Venus' atmosphere holds so little water that even Earth's most drought-resistant microbes couldn't survive, a new study reveals. Yet, Jupiter offers a faint glimmer of possibility.
Last year, astronomers detected phosphine in Venus' atmosphere—a gas sometimes linked to life—sparking excitement. While the planet's scorching surface rules out biology, its clouds at 35-50 km altitude mimic Earth's pressure and temperatures, keeping the idea alive. However, recent research identified that phosphine signal as likely sulfur dioxide. Now, a peer-reviewed paper in Nature delivers a definitive blow: Venusian clouds lack the water needed for any known life forms.

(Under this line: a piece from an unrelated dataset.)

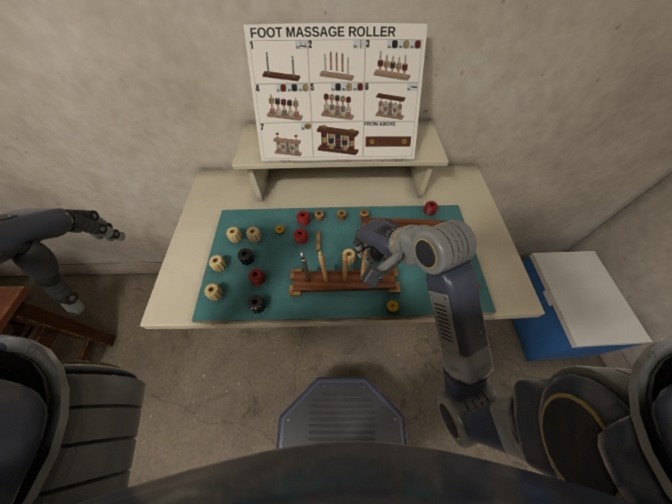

Microbiologist John Hallsworth and colleagues at Queen's University Belfast analyzed probe data on temperature, humidity, and pressure within Venus' sulfuric acid clouds. They calculated "water activity"—a key metric for life's viability, scored from 0 to 1. Earth's extremophiles survive down to 0.585, but Venus clouds register just 0.004.

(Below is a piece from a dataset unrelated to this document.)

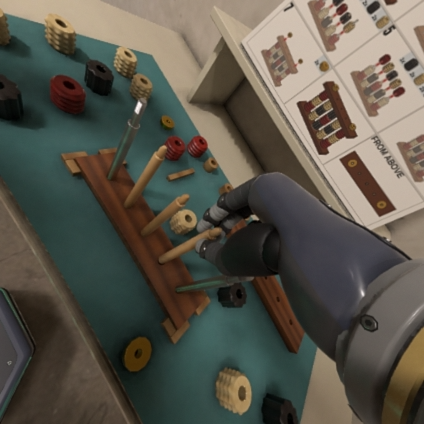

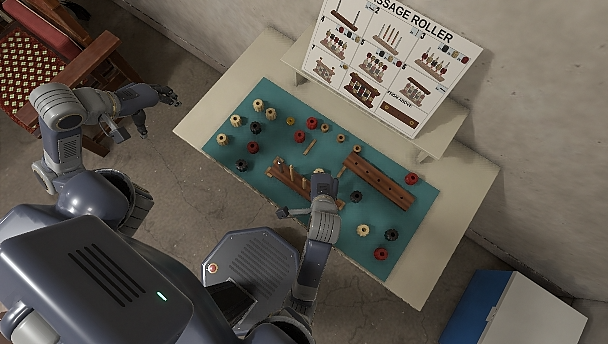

"The water concentration in these clouds is over 100 times too low for even Earth's toughest organisms to endure," Hallsworth states. "It's an insurmountable barrier."
Co-author Chris McKay, an astronomer, emphasizes the data's solidity: "This comes straight from measurements, not models. Upcoming NASA and ESA missions will confirm the same temperatures and pressures—Venus hasn't changed in that timeframe."

The team extended their analysis to other worlds. Mars' clouds hit 0.537 water activity—below viable levels—plus freezing temperatures, high UV radiation, and inhospitable conditions for microbes.
Jupiter's clouds, however, at temperatures from -40°C to 10°C, reach the critical 0.585 threshold. "Unexpectedly, Jupiter offers the right temperature and water activity for active life," Hallsworth notes. "Nutrients remain uncertain, but water checks out."